Article théâtre(s) magazine n°7

Une hygiène de vie : la lecture à voix haute

La plupart des gens savent lire, mais rares sont ceux qui savent lire à voix haute. Y compris parmi les acteurs professionnels. La lecture est une discipline au sens fort, avec ses contraintes parfois radicales. Elle implique notamment de désapprendre ce qu’on croyait immuable depuis la petite école : ne surtout pas chercher « à mettre le ton », se dire que « respecter la ponctuation » ne veut rien dire, et que « baisser la voix », comme suggèrent les maîtresses, à la fin des phrases, c’est abandonner trop vite une énergie précieuse. Savoir lire à voix haute, c’est oser prendre en charge les silences, aussi : c’est laisser à l’esprit le temps de construire des images à partir des mots, et à partir des creux. Pour celui qui écoute, il s’agit d’une expérience théâtrale d’un genre à part : performance sans spectacle où tout repose sur l’imagination.

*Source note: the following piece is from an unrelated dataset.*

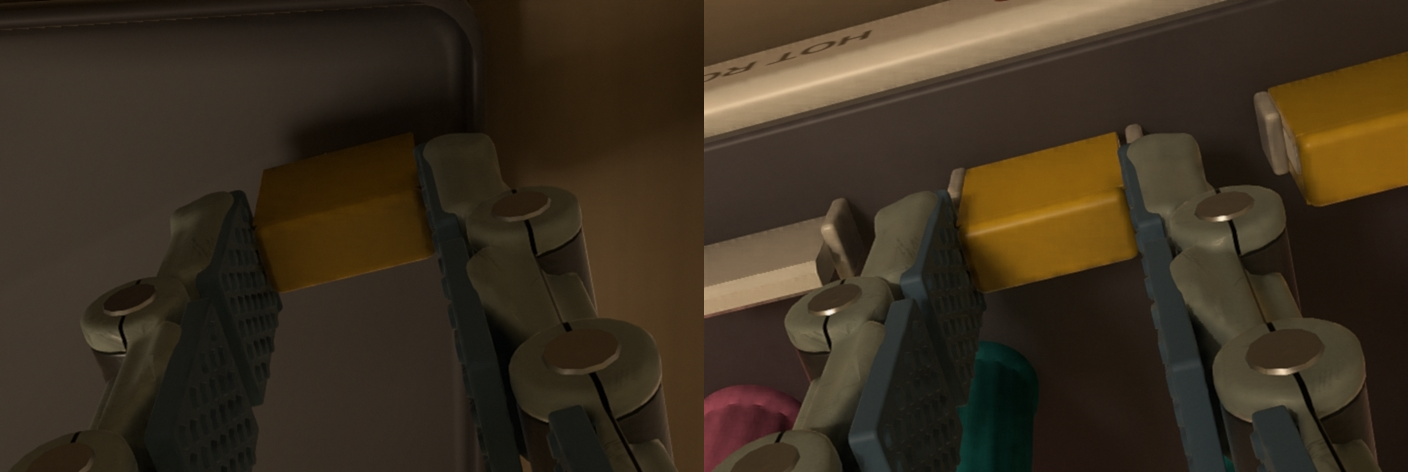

Pour celui qui lit, l’effort est d’abord physique. « Tout comme un équilibriste sur un fil, il faut se mettre en résistance », résume la comédienne Caroline Girard, qui propose, avec son association La Liseuse, des séances de lectures publiques, mais aussi des stages pour acteurs et amateurs, où la position du bassin, la détente des épaules et l’énergie du ventre comptent soudain bien plus que la psychologie des personnages.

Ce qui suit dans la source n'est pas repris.